La eficacia es un valor muy apreciado y reconocido en nuestra sociedad, más aún si va ligada a la inmediatez; el fármaco recetado por el doctor aliviará el dolor, determinada “app” optimizará el hallazgo del producto al mejor precio…
No obstante, en el ámbito educativo descubrimos unos parámetros distintos, alejados del frenesí con el que habitualmente resolvemos nuestros contratiempos y problemas. Estos parámetros configuran el marco de un proceso educativo único para cada persona. Independientemente de la edad del alumno, la dificultad que presente o la frustración de las expectativas creadas, demandará de una atención y seguimiento sosegado. Querría destacar tres ingredientes: la paciencia, la confianza y la generosidad.

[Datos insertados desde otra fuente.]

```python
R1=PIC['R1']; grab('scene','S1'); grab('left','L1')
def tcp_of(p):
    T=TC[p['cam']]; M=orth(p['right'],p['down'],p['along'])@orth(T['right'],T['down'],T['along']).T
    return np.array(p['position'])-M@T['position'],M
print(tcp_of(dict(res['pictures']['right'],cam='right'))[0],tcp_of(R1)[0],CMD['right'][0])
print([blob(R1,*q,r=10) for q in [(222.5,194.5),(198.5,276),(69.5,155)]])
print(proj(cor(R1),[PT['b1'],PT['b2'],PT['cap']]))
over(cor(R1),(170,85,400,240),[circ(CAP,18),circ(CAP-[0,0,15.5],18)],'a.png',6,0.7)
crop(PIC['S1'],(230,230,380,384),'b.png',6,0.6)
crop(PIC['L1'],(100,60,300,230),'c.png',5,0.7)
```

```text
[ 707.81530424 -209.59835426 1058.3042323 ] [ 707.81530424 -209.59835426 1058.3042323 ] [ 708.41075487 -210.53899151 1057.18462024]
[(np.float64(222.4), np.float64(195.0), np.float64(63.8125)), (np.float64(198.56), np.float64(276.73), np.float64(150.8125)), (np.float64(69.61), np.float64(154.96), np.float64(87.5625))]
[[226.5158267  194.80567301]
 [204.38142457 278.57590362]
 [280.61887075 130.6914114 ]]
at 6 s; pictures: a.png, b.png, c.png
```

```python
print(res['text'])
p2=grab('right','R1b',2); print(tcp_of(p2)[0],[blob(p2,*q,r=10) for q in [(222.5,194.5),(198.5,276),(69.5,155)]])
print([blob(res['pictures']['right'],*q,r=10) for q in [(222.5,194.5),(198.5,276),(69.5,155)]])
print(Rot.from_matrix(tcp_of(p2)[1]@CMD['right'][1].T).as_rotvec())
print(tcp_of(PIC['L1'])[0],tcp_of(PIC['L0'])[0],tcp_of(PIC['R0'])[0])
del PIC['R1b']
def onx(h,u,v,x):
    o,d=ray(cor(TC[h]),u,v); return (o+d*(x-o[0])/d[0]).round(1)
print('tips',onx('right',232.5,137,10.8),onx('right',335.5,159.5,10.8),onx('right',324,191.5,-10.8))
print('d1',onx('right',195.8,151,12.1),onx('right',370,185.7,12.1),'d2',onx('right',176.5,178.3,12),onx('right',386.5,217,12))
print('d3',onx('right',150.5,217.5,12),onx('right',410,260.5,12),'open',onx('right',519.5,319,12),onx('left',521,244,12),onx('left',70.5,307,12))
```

Nuestros alumnos precisan de un tiempo determinado para crecer, adquirir habilidades, afrontar nuevos retos… Así como la gestación de un bebé no puede acortarse ni alargarse dentro de un proceso madurativo común, el proceso educativo requiere de un ritmo determinado. Temas tan dispares como la adquisición de hábitos, técnicas de estudio o de metodología, aprendizaje de idiomas, interiorización de valores, mecanización operativa matemática, comprensión lectora, capacidad de síntesis… requieren de un aprendizaje paciente basado en la constancia, en el “ensayo/error”, en la autocorrección y autocrítica, en definitiva, en un análisis sereno para que este madure.
La confianza en el proceso educativo también resulta fundamental. No solamente hacia la persona la cual es el objeto principal sino también en la confianza hacia los profesionales que velan por ella. A menudo confiar significar dejar en un cajón las propias expectativas creadas, aparcar los propios criterios y depositar en un tercero nuestras esperanzas. No es tarea fácil cuando se trata de nuestro hijo y la dificultad concreta nos desborda, quizás afectando hasta la propia vida privada. No obstante, el consejo prudente, la experiencia avaladora y la reflexión profunda determinan los pasos marcados a seguir hacia adelante, aunque el horizonte no se vislumbre aún con claridad. Recuerdo el caso de una antigua alumna que empezó 3º ESO. El curso que se le presentaba por delante lo creía inalcanzable; cambio de centro, de metodología, de compañeros, profesores, irrupción de la adolescencia… En los momentos de flaqueza la ayudamos a sostenerse, durante los desánimos la escuchamos y guiamos, consensuamos con la familia las prioridades cotidianas, nos mantuvimos firmes en los momentos que exigían determinación… Hace un par de años se graduó en Bachillerato satisfecha consigo misma y lista para afrontar una nueva etapa.
Por último, la generosidad. Se trata de nuestra implicación personal. El acto educativo necesita de esta implicación para ponerse en marcha. Pero, ¿hasta dónde estoy dispuesto a involucrarme? A veces la generosidad requiere de sacrificios personales, de prioridades o de renuncias a favor de un bien mayor, al servicio del prójimo. Ya nos lo dice el evangelio: “si el grano de trigo no cae en tierra y muere, queda él solo; pero si muere, da mucho fruto” (Jn 12, 24).
Escojamos pues cuidadosamente estos ingredientes principales para una lenta pero segura cocción.